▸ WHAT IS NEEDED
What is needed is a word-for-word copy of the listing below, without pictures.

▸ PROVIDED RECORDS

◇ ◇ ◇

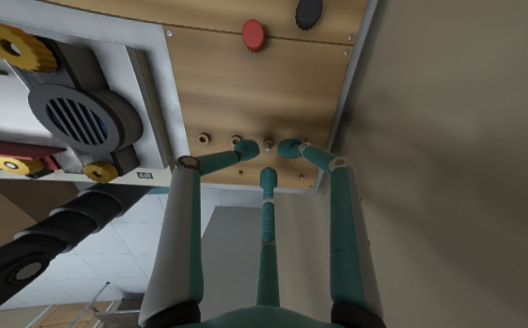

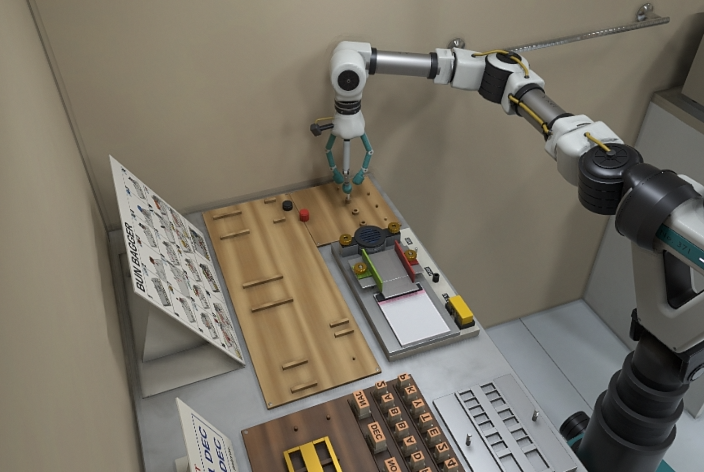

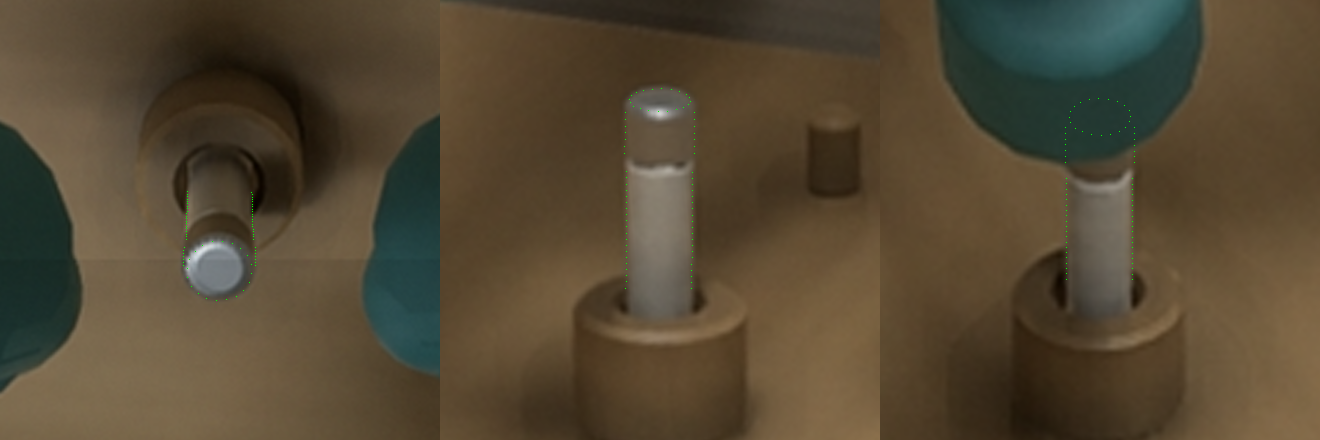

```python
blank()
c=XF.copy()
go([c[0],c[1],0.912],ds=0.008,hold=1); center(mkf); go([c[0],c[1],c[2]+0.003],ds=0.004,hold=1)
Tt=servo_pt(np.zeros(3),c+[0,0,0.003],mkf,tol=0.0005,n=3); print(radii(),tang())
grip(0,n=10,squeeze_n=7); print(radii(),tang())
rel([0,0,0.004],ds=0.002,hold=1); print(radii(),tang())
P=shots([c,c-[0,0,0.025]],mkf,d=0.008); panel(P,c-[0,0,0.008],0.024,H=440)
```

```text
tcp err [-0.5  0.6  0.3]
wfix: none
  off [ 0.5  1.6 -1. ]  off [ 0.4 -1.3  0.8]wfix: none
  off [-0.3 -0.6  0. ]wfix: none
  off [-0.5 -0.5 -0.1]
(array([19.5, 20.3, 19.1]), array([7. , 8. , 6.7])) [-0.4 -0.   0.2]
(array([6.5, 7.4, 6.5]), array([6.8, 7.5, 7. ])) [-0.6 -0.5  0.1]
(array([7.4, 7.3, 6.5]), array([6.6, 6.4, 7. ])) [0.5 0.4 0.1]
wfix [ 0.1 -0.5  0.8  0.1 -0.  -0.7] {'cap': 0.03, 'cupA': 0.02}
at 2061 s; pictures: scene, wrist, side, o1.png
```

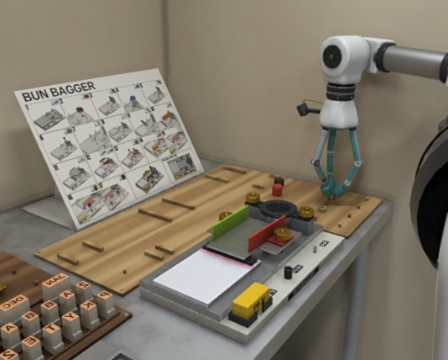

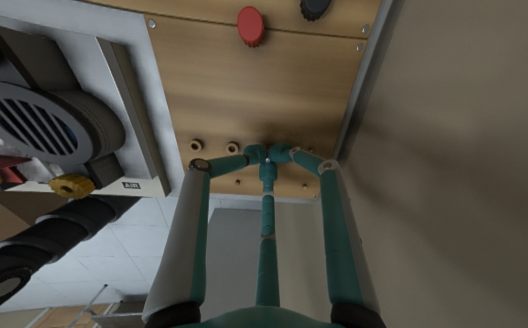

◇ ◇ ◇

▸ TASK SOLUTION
```python
blank()
c=XF.copy()
go([c[0],c[1],0.912],ds=0.008,hold=1); center(mkf); go([c[0],c[1],c[2]+0.003],ds=0.004,hold=1)
Tt=servo_pt(np.zeros(3),c+[0,0,0.003],mkf,tol=0.0005,n=3); print(radii(),tang())
grip(0,n=10,squeeze_n=7); print(radii(),tang())
rel([0,0,0.004],ds=0.002,hold=1); print(radii(),tang())
P=shots([c,c-[0,0,0.025]],mkf,d=0.008); panel(P,c-[0,0,0.008],0.024,H=440)
```

```text
tcp err [-0.5  0.6  0.3]
wfix: none
  off [ 0.5  1.6 -1. ]  off [ 0.4 -1.3  0.8]wfix: none
  off [-0.3 -0.6  0. ]wfix: none
  off [-0.5 -0.5 -0.1]
(array([19.5, 20.3, 19.1]), array([7. , 8. , 6.7])) [-0.4 -0.   0.2]
(array([6.5, 7.4, 6.5]), array([6.8, 7.5, 7. ])) [-0.6 -0.5  0.1]
(array([7.4, 7.3, 6.5]), array([6.6, 6.4, 7. ])) [0.5 0.4 0.1]
wfix [ 0.1 -0.5  0.8  0.1 -0.  -0.7] {'cap': 0.03, 'cupA': 0.02}
at 2061 s; pictures: scene, wrist, side, o1.png
```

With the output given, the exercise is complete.